VANCOUVER - A Canadian mining company is moving to diffuse a growing dispute with First Nations groups over a proposed open pit coal mine in northern B.C., by pulling out of the mine site for several months.
However, Fortune Minerals (
TSX:T.FT,
Stock Forum) said it is not leaving Mount Klappan for good, and that the company remains committed to the mine in an area considered sacred by First Nations.
“While all of Fortune's activities at the project site are focused on gathering necessary information that will be used in a B.C. environmental assessment process, ... the company has faced disruptive and damaging protests,” the firm
said in a statement.
On Sunday, about 40 members of the Tahltan First Nation, including elders, moved into the Fortune's camp site at Mount Klappan and asked the workers to leave.
Tahltan members had earlier issued what they called an “eviction notice, requiring the company to halt its exploration activities and leave the area,” said a news release issued by the Tahltan Central Council on Tuesday.
As reported
exclusively on Stockhouse.com on August 23, Tahtlan elders are protesting at the Fortune site by, among other things, holding drum circles near Fortune’s field camp twice a day, while Fortune representatives offered to change a helicopter route that was alleged to have disturbed traditional hunting grounds.
Fortune is proposing an open pit coal mine for the site that First Nations call the Sacred Headwaters, an area aboriginals say is of significant cultural value and feeds three major salmon-bearing rivers: the Skeena, the Stikine and the Nass rivers.
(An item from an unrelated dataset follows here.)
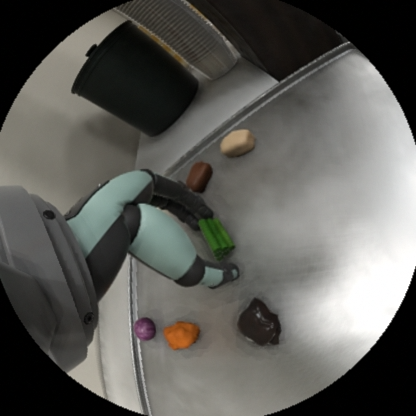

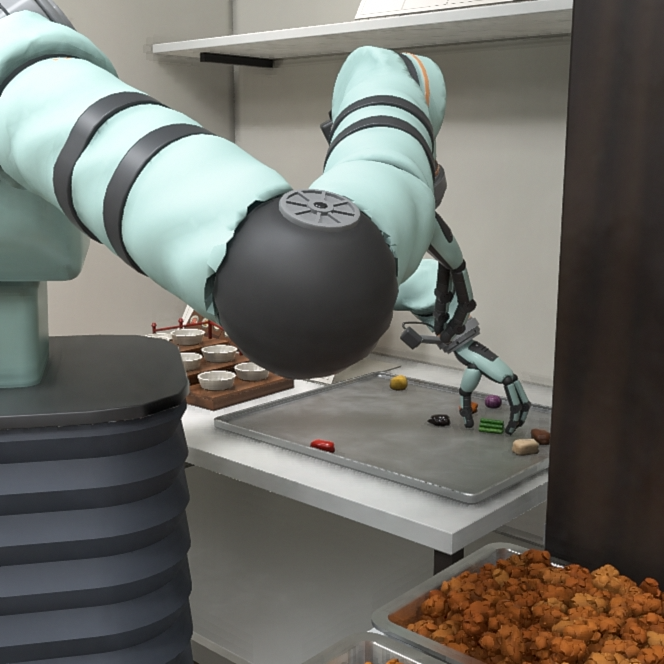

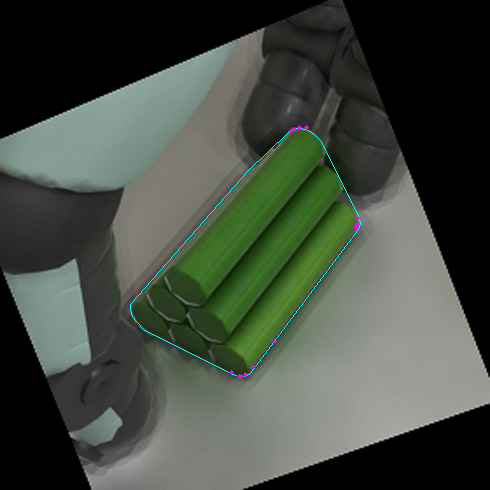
The mine in question, the Arctos Anthracite project, located 330 kilometres northeast of the Port of Prince Rupert, is an international collaboration between Fortune (80%) and POSCAN (20%), the Canadian subsidiary of South Korea’s POSCO, one of the world’s largest steel producers.
To date Fortune has invested $100 million in the proposed project, which executives say has the potential for $10 billion in revenue and $900 million in Provincial and Federal taxes after a 25-year mine life.
Over the weekend, B.C. Mines Minister Bill Bennett travelled to the remote site, located several hundred kilometres north of Terrace in northeast B.C.
Bennett told protesters he would urge Fortune Minerals not to seek an injunction against them.
He also apologized for the wording of
a B.C. government news release issued last week which angered the Tahltan, who said it implied a newly-appointed mediator had no choice but to ensure the mine is built, even though aboriginals want protection of the area.
Fortune president and CEO Robin Goad said the company pulled out to give time and space needed for discussions, but Fortune is still fully committed to move forward on the project.
“It is our sincere hope that this show of good faith by Fortune will help bring resolution to issues as and near our Arctos project site, including any protests,” Goad said.
Annita McPhee, Tahltan Central Council president, said they have made it clear that they don't want the mine in that area.
“We don't want another 2005,” she said in a news release.
“Our people are getting angrier by the day and negotiations are not progressing as the same pace.”
In 2005, 15 people were arrested in a protest against the Shell Canada Ltd. (TSX:T.SHC, Stock Forum) shale gas development in the same area.
The B.C. government announced a deal last December with Shell Canada that saw the company withdraw plans to explore and drill for coalbed methane gas in the 4,000-square-kilometre region. (The Canadian Press, CFTK).